Real-world complications
The elegant theory of additive and subtractive color mixing gets complicated in practice. Real phosphors, LEDs, and pigments do not have perfect spectral characteristics. They emit or reflect broad ranges of wavelengths, not single pure frequencies. This means that actual color mixing rarely produces exactly the colors theory predicts.
Pigment mixing is particularly unpredictable because different pigments interact differently. Some are transparent, allowing layers to act like filters; others are opaque, physically covering what is beneath. Particle size affects scattering. Chemical interactions between pigments can shift colors unexpectedly. This is why professional painters memorize which pigments mix well together rather than relying on theory alone - cadmium red and ultramarine blue might make a very different purple than alizarin crimson and cobalt blue.
Displays use additive mixing because they emit light. Printers use subtractive mixing because they deposit colorants that filter reflected light. Understanding this is crucial when preparing images for different outputs - colors that look brilliant on screen may be impossible to reproduce in print because the RGB gamut and CMYK gamut do not perfectly overlap.

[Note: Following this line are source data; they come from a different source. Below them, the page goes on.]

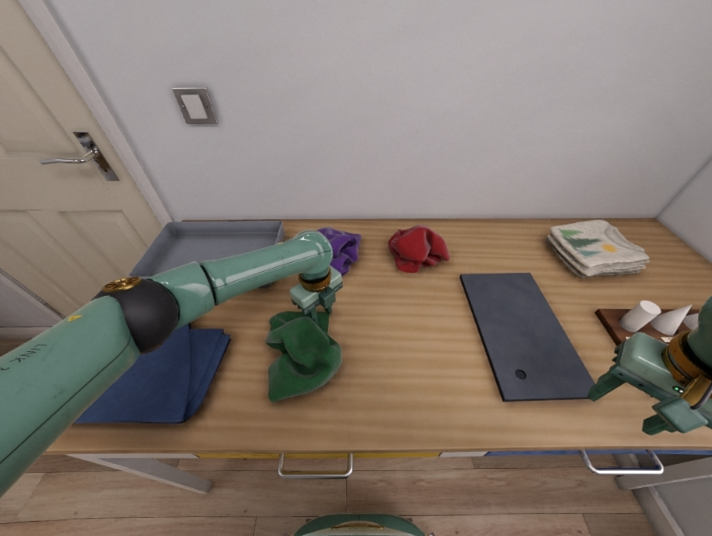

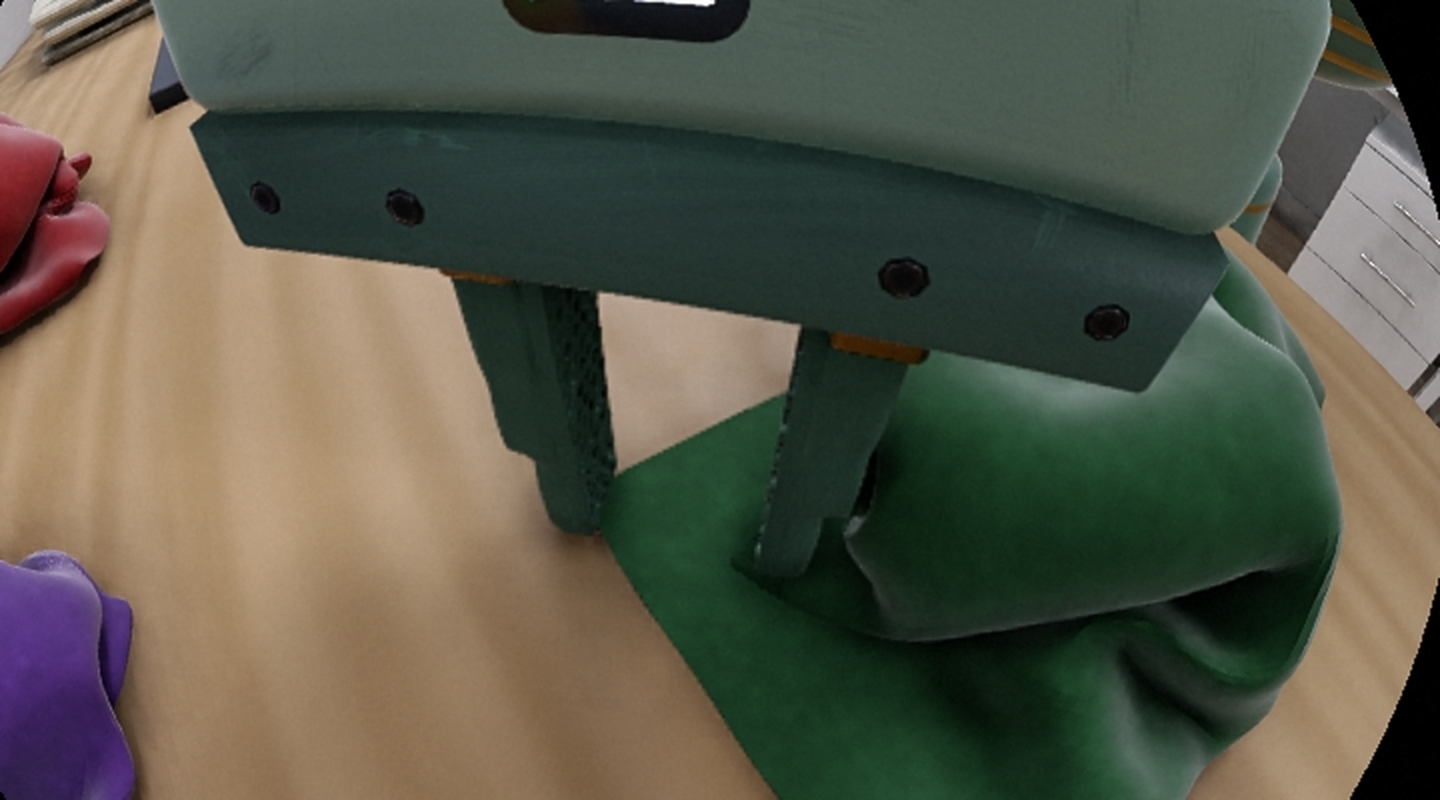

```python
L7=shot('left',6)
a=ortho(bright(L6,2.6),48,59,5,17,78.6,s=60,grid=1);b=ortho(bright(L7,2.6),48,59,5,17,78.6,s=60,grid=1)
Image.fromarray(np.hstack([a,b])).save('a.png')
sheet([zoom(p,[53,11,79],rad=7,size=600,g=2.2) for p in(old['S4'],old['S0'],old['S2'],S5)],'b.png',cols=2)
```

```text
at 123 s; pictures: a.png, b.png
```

Converting from RGB to CMYK requires gamut mapping - deciding what to do with colors that exist in one space but not the other. Perceptual mapping compresses the entire image to fit the destination gamut, maintaining relationships between colors at the cost of overall saturation. Relative colorimetric mapping leaves in-gamut colors alone but clips out-of-gamut colors to the nearest printable value. Absolute colorimetric is used for proofing, simulating exactly how the final print will look. No single method is best for all images.
Color spaces and gamuts
A color space defines a specific interpretation of color coordinates. sRGB, the standard for web content, defines a particular triangle of primaries and a specific gamma curve. Adobe RGB uses wider-gamut primaries, capturing more saturated greens and cyans. Display P3, common on modern Apple devices, is between the two. ProPhoto RGB encompasses nearly all visible colors but requires careful handling to avoid posterization.
The gamut of a color space is the range of colors it can represent - literally the volume it occupies in a three-dimensional color model. No RGB color space can represent all visible colors; the triangle formed by any three primaries necessarily excludes some spectral colors. This is not a technical limitation we might someday overcome - it is a mathematical certainty given that we are mapping a curved perceptual space with a flat triangle.
// Check if a color is within sRGB gamut
function isInSRGBGamut(r: number, g: number, b: number): boolean {
return r >= 0 && r <= 1 &&
g >= 0 && g <= 1 &&
b >= 0 && b <= 1
}
// Wide-gamut colors can have negative sRGB values
// A saturated cyan might need r = -0.2 to represent accurately
// This is mathematically valid but not displayable on sRGB screensPractical applications
For digital-only work displayed on screens, RGB is your world. Use sRGB for web content that needs to look consistent across devices. Use Display P3 or wider gamuts when targeting modern devices and you want more vibrant colors. Always embed color profiles in your files so software knows how to interpret your color values.
For print work, start in RGB for editing (more editing headroom, more intuitive tools) but always convert to CMYK and proof before final output. Talk to your printer about their specific profile - different paper stocks and press types have different gamuts. Budget extra time for color correction when saturated colors are important to your design.
The world of color mixing is richer and stranger than the simple RGB and CMYK models suggest. But these models provide the foundation - understanding when light adds and when pigments subtract is the first step toward mastering color in any medium.